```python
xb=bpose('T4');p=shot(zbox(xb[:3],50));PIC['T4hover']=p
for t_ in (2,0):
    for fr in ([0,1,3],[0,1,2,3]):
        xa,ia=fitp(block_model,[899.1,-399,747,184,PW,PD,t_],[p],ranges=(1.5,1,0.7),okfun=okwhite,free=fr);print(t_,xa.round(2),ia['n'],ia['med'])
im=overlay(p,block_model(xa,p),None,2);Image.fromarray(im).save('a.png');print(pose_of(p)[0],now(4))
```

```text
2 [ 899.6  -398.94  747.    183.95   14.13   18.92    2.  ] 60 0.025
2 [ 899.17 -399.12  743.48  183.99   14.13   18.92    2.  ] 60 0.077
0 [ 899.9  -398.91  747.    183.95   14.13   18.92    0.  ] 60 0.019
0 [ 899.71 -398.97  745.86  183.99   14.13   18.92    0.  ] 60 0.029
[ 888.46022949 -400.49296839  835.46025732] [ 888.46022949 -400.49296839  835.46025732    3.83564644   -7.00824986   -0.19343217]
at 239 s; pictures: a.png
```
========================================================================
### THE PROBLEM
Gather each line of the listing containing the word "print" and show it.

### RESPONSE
        xa,ia=fitp(block_model,[899.1,-399,747,184,PW,PD,t_],[p],ranges=(1.5,1,0.7),okfun=okwhite,free=fr);print(t_,xa.round(2),ia['n'],ia['med'])
im=overlay(p,block_model(xa,p),None,2);Image.fromarray(im).save('a.png');print(pose_of(p)[0],now(4))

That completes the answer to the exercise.